На первый взгляд, математические знаки в «Развороте…» рудиментарны. Так, обломки нумерации заставляют, с одной стороны, читать целое (циклов) как циркуляцию (фрагментов), а с другой – вводят их потенциальную бесконечность. Порядок, то есть беспорядок числительных как ирония над порядочным пониманием языка: случайность нигде так не яростна, как среди чисел, призванных ее обуздать, – «бросок костей никогда не отменит случая». Однако призрак математики преследует само мышление текстов книги: достаточно обратить внимание на роль симметрии, различных фигур, вычитаний и других операций над элементами «Разворота…» – это скорее мир измерений, чем ощущений, скорее абстракция математики, чем прагматика физики. Крайне важным приемом для Сафонова становится итерация: повторения, отражения, отрицания и двойники слов, предложений, идей особенно очевидны в разреженной, аскетичной лексике книги. И если «математика – это возможность итерации без различающего эффекта повтора», то контронтология «Разворота…» транспонирует в письмо основную особенность математики как языка – использование «пустых знаков» 13, знаков-без-значения. Использование пустых знаков позволяет разорвать корреляции языка и мышления, мышления и мира, и радикально отличает поэтику Сафонова от близких на первый взгляд методов, изматывающих референциальность языка в полисемии, бесконечном семиозисе и деконструкции (как, например, деконтекстуализирующее перечисление и наслоение означающих, свойственное поэтике А. Драгомощенко).

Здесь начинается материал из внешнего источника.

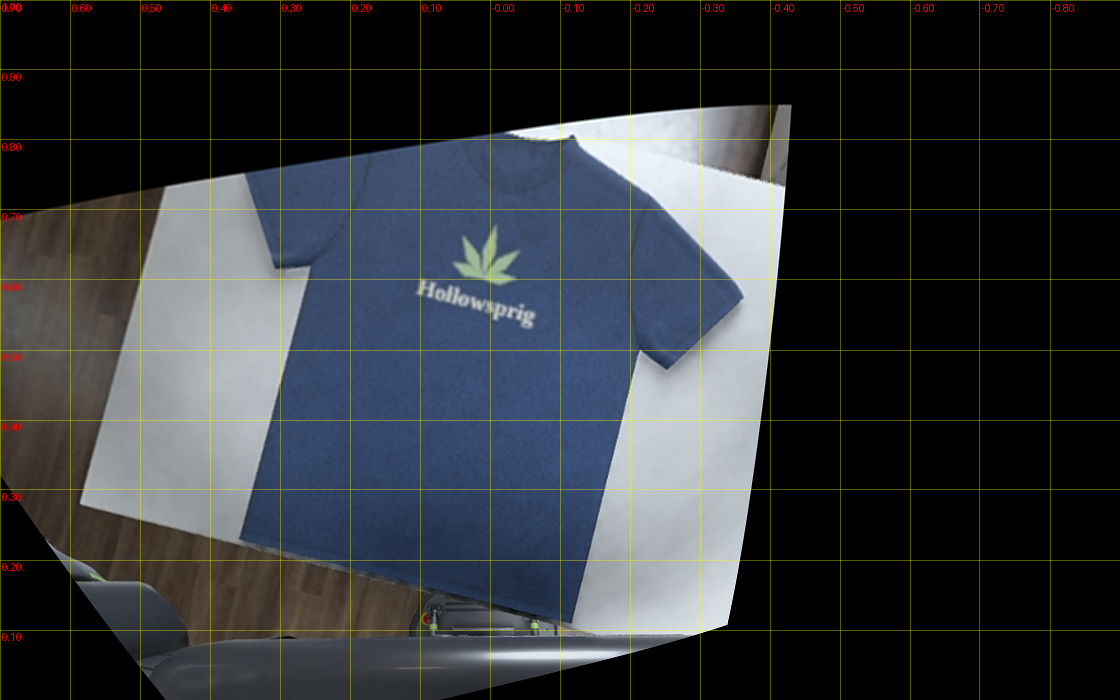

Подобно некоторым разделам математики, в частности теории множеств, аксиоматика «Разворота…» не закрепляет за знаками смыслы, но вводит знаки сразу через законы их взаимодействия. Тексты становятся сложными формулами идей и тяготеют к универсальности, как свойственно абстрактным языкам: они идеально переводимы и могут быть переписаны на любой язык, они и сами будто уже переведены с иного, неведомого языка. Некогда подобная характеристика текста стала бы скандальной, сегодня же таковы черты всякой поэзии, сумевшей преодолеть притяжение медиума: она не написана на , но лишь записана по (-русски или – английски), работа здесь идет не с партикулярностями национальных символов, но с универсалиями языка и мышления как таковых.